Dubliner Anthony Fay, whose family has lived in Mount Argus for four generations, took a philosophical view: "I wasn't thinking about a waterproof when I was coming here - after all, it is Rome in June. Initially, the rain was disappointing, but after a while you get on with it, you know the rain is not going to stop."

Mr Fay, accompanying his elderly mother, who was in a wheelchair, pointed out that the rain could not take from the importance of the day: "It is a great day for the people of Kimmage and Crumlin who for all those years had faith in Father Charles. Now they can see it rewarded. During the ceremony, I was thinking of my father, of my grandparents who were associated with Mount Argus and who would have heard about him.
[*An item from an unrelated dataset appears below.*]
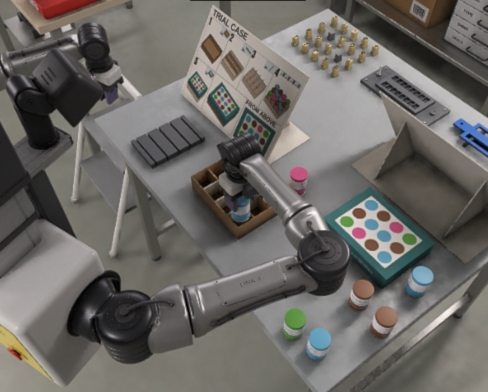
"I was also thinking about my relatives in the North of Ireland, in Newry, who had great faith in him and used to come down to Dublin for his relic, right through the Troubles. They had great faith in him and thankfully, through those 30-odd years, my cousins managed not to get involved, to stay out of the Troubles. I think it was their mother's and father's prayers to Father Charles and their hope in him that enabled their sons not to go through some of the negative experiences others went through."

Mrs Fay, too, felt that the recognition afforded to Blessed Charles of Mount Argus was long overdue. "From the time you could walk, that is where your first steps went to, down to Blessed Charles," she said. "The sick came from all over the area and he was very kind to people. He was part of our childhood, he was like another pal to us."

As they were leaving St Peter's Square the Fays admitted that they were looking forward to getting out of the rain. They were also hoping that the weather would brighten up since they planned to remain in Rome for the rest of the week.